Call today to support HCR69 opposing indefinite detention


HOUSE CONCURRENT RESOLUTION 69

Expressing commitment to the constitution of the united states.

     WHEREAS, the Constitution of the United States and the Hawaii State Constitution are the basis of our representative democracy, and both documents declare that no person will be deprived of life, liberty, or property without due process of the law; and

     WHEREAS, these founding documents reflect the essential nature of presumed innocence, the right to a speedy public trial before an impartial jury, other elements of effective due process, and a commitment that no person will be exposed to cruel and unusual punishment; and

     WHEREAS, the language of sections 1021 and 1022 of the National Defense Authorization Act (NDAA) on its face permits indefinite military detention without public trial of any person, including United States citizens on United States soil; and

     WHEREAS, the NDAA could authorize the indefinite military detention of activists, journalists, lawyers, and other Americans for no reason other than exercising their First Amendment rights of free speech, assembly, and association, thus chilling speech and depriving a person of the person's liberty; and

     WHEREAS, the indefinite military detention of any person without trial violates the Fifth and Sixth Amendments of the Constitution of the United States and Article III of the Constitution of the United States; and

     WHEREAS, the NDAA threatens to eliminate the promise of presumed innocence and the right to a fair trial; and

     WHEREAS, the NDAA's detention provisions could allow the recurrence of torture in military detention in violation of the Eighth Amendment; and

     WHEREAS, the detention provisions could force United States military service members to serve as domestic jailers, in violation of the Posse Comitatus Act, an inappropriate role for which they are not trained; and

     WHEREAS, the Director of the Federal Bureau of Investigation, the Secretary of Defense, the Director of National Intelligence, the Department of Defense, and many of our nation's generals, admirals, and service persons have opposed the NDAA's detention provisions; and

     WHEREAS, the State is committed to avoiding a repetition of the tragedies and mistakes of history, including the incarceration of Japanese Americans during World War II; and

     WHEREAS, the families of Fred Korematsu, Minoru Yasui, and Gordon Hirabayashi, Japanese Americans incarcerated in World War II, filed an amicus brief with the United States Court of Appeals for the Second Circuit in Hedges v.

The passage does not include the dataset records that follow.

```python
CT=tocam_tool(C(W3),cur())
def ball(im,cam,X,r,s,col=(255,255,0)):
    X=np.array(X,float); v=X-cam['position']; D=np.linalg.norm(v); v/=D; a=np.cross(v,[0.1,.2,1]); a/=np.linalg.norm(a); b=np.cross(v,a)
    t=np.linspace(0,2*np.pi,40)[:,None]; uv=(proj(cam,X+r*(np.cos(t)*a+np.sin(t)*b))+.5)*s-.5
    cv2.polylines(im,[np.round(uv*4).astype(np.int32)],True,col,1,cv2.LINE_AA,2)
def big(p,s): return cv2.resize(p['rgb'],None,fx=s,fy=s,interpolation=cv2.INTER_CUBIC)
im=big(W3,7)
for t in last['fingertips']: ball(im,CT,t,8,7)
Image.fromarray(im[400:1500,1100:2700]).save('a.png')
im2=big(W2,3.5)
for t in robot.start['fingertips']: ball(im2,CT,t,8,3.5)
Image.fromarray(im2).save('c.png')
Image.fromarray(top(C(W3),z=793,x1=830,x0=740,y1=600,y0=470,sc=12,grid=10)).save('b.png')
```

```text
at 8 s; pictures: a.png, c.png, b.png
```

Obama, a lawsuit that challenges the constitutionality of the NDAA's detention provisions, arguing that, under the pretense of national security, the NDAA essentially repeats the decisions in the discredited World War II legal cases of Korematsu, Yasui, and Hirabayashi, and allows the government to imprison people without any due process rights for an indefinite time; now, therefore,

     BE IT RESOLVED by the House of Representatives of the Twenty-seventh Legislature of the State of Hawaii, Regular Session of 2013, the Senate concurring, that the Legislature expresses its commitment to the rights and liberties enshrined within the Constitution of the United States, including the Fifth Amendment right to due process, the Sixth Amendment right to trial, and the Eighth Amendment prohibition on cruel and unusual punishment; and

     BE IT FURTHER RESOLVED that public agencies of the State and the counties are requested to decline requests by federal agencies acting under detention powers granted by the NDAA or any authorization of force that could infringe upon constitutional freedom of speech, religion, assembly or privacy or rights to counsel; and

     BE IT FURTHER RESOLVED that federal and state law enforcement officials acting in Hawaii are requested to work in accordance with local law and in cooperation with the county police, by allowing any detainees among Hawaii's residents or visitors access to a trial, counsel, and due process, as provided by Article III of the Constitution of the United States, the Bill of Rights, and Article I of the Hawaii State Constitution; and

     BE IT FURTHER RESOLVED that the members of Hawaii's Congressional delegation are requested to monitor the implementation of the NDAA and actively work for the repeal of the NDAA's detentions provisions, to restore fundamental rights and liberties embodied in the Hawaii State Constitution and the Constitution of the United States; and

     BE IT FURTHER RESOLVED that certified copies of this Concurrent Resolution be transmitted to Hawaii's congressional delegation, the chairs of the United States Senate Committee on the Judiciary, the United States Senate Select Committee on Intelligence, the United States House of Representatives Permanent Select Committee on Intelligence, the United States Attorney General, and the President of the United States.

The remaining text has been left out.